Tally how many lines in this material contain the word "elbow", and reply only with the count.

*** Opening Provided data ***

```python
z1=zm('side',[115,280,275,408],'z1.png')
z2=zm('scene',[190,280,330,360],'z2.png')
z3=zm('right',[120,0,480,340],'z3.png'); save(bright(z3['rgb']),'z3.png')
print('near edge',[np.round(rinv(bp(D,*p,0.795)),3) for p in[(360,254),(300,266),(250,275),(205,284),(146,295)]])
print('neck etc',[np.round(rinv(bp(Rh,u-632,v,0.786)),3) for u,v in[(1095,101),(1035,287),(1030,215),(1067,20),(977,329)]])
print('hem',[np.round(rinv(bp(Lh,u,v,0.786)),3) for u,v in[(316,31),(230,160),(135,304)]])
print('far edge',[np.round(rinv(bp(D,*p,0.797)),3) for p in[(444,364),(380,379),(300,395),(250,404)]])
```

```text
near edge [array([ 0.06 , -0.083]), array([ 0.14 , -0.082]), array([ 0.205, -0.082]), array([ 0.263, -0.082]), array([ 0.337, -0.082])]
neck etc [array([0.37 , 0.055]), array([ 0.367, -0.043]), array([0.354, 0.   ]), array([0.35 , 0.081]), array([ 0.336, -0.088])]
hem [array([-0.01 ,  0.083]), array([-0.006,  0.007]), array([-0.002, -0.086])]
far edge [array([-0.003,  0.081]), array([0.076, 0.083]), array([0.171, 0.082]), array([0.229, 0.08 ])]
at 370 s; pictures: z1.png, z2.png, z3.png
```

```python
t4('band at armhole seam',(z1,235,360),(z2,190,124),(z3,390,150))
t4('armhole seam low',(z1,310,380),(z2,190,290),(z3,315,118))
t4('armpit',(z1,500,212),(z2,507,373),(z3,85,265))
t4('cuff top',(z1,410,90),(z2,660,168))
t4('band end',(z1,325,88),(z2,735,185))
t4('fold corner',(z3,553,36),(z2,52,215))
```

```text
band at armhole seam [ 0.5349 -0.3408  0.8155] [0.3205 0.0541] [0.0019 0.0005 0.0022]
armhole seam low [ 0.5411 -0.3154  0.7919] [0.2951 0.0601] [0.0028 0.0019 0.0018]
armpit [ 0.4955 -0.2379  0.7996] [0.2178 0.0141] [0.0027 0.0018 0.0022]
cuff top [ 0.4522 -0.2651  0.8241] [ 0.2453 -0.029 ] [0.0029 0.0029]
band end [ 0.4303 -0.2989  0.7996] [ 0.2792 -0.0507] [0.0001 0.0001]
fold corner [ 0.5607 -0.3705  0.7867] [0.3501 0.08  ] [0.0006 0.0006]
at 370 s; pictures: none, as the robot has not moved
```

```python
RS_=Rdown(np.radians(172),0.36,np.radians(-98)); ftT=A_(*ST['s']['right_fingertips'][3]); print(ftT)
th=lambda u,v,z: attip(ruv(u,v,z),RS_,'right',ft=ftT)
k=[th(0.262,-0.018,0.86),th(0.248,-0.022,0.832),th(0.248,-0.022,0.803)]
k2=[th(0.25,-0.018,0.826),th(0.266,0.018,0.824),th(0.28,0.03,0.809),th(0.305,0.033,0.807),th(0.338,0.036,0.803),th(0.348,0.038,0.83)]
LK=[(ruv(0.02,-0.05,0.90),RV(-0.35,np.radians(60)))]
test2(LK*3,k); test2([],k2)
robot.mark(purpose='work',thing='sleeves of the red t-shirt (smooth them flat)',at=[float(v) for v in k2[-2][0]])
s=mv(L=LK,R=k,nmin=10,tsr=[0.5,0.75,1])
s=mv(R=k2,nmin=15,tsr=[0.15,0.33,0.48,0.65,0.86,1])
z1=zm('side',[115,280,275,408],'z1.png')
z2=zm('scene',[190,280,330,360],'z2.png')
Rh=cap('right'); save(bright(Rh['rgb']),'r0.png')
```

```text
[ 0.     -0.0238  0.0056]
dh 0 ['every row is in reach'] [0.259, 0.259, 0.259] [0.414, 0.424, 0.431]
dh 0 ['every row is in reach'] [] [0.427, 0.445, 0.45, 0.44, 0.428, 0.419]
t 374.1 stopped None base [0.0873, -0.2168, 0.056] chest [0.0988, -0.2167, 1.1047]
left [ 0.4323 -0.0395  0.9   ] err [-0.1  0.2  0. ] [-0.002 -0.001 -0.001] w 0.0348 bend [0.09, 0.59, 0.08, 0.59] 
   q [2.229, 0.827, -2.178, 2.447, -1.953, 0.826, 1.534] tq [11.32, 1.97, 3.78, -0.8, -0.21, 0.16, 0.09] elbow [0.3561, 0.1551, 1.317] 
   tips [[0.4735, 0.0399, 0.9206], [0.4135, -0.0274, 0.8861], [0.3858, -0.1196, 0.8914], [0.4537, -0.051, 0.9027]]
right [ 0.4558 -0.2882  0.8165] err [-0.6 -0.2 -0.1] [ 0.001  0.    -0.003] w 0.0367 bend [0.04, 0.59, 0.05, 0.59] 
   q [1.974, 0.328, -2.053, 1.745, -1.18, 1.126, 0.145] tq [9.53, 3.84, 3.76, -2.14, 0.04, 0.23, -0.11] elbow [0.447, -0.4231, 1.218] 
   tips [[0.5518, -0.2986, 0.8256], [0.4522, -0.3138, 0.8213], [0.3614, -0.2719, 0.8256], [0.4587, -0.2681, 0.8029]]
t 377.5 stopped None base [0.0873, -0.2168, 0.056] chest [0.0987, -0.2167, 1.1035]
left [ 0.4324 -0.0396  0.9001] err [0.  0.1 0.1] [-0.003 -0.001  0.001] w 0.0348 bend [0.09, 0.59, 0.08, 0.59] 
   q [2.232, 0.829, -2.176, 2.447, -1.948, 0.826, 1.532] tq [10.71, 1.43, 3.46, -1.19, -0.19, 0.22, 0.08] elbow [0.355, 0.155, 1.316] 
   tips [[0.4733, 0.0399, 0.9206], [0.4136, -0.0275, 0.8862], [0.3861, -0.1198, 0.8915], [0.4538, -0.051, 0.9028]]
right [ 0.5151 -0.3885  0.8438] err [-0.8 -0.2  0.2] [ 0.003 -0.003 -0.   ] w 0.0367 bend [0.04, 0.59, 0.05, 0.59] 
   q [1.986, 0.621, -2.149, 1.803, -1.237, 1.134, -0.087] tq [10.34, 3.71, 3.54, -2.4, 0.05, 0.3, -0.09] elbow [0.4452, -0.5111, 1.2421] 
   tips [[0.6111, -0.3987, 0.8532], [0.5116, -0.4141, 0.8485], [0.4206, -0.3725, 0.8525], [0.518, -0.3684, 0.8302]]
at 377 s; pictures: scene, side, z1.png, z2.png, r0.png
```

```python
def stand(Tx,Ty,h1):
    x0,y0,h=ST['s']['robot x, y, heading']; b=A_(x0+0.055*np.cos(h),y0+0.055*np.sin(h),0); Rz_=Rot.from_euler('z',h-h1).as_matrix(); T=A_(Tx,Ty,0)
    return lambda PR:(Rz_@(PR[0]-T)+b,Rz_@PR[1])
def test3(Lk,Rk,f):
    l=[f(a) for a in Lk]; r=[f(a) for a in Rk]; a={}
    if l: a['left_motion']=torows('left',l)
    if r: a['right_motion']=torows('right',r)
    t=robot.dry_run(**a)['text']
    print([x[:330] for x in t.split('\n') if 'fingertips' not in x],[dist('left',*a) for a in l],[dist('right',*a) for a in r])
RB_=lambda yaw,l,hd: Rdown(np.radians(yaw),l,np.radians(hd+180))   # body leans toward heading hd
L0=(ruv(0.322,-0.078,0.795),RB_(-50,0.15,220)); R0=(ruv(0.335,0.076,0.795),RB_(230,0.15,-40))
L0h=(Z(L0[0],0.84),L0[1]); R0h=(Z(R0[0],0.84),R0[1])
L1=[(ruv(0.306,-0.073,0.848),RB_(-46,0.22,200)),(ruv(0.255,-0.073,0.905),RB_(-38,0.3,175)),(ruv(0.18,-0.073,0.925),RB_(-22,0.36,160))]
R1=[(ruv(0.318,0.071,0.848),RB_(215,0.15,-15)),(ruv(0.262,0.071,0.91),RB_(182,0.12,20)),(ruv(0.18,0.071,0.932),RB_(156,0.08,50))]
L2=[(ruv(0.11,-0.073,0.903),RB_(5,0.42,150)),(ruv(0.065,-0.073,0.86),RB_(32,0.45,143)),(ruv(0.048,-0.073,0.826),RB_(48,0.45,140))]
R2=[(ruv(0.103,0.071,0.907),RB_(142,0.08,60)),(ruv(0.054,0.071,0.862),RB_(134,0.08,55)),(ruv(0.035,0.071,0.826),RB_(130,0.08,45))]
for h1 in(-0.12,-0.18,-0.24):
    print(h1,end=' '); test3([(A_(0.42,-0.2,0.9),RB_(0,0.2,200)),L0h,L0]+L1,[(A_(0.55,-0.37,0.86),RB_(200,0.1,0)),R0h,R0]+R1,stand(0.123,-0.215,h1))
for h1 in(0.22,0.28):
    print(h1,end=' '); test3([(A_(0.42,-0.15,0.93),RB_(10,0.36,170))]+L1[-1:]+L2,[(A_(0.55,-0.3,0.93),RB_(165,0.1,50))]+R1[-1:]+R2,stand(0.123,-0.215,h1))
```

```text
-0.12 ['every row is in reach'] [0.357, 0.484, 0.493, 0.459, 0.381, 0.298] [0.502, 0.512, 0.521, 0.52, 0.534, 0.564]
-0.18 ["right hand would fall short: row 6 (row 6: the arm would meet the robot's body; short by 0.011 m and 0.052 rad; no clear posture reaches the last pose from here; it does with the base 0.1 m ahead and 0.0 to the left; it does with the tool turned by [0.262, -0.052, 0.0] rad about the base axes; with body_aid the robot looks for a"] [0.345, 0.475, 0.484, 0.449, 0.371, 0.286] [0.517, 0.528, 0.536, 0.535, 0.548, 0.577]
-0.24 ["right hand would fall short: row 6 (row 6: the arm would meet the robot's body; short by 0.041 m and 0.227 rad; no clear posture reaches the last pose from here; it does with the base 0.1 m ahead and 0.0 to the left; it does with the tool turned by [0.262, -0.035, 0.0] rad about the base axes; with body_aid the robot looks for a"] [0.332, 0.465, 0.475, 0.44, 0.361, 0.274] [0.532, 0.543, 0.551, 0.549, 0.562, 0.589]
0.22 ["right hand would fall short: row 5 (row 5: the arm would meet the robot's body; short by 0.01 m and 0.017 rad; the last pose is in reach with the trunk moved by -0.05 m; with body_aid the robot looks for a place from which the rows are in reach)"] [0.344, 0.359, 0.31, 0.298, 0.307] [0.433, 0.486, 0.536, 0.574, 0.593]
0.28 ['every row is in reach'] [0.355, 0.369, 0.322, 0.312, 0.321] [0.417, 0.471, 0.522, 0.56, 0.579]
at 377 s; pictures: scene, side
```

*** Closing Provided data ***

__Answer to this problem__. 4